Rage against the APIs

Often times new engineers start off by learning how to use APIs. (Closed-source http interfaces to make phone calls, view weather data, deploy slack bots, etc.)

This is sometimes really great! You can get started coding quickly and produce something pretty impressive in very little time. Sometimes, though, developers will start valuing their engineering skill by the number of APIs they’ve mastered. This makes total sense for things like hackathons or even some interview take-home assignments, but it’s missing one of the most important parts of engineering.

Reading code!

An API generally has a specification, is fairly well documented, usually bug-free, and has absolutely no way of reading the code behind an http wall. Does that sound like any production code you’ve interacted with? Probably not! You learn to code by reasoning and understanding large problems, not by interacting with already-specified solutions.

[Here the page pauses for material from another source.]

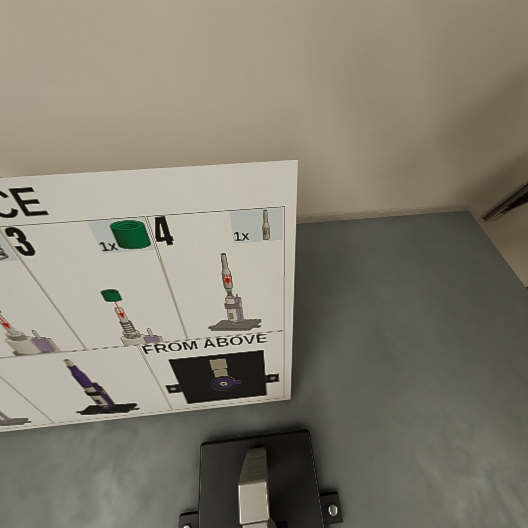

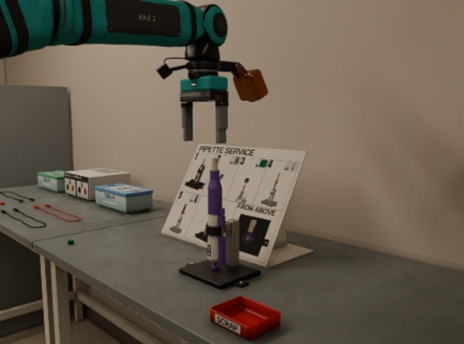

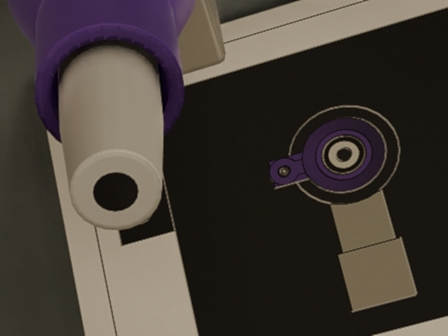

And what happens if you encounter a bug? In any normal development environment, you’d just read the code that was causing the bug. With an API, you throw up your hands in despair.

Again, APIs are a great way to enable developers to use closed-source engineering work. They’re all about sharing and an important tool in your toolbox!

I just think when you’re using one, you’re losing many hard problems, and all the learning that goes with solving them. You’re left with exporting these hard problems to http requests. Actually creating something worthy of an API is where the fun is at and I hope more new developers get to dig into meaty experiences like that.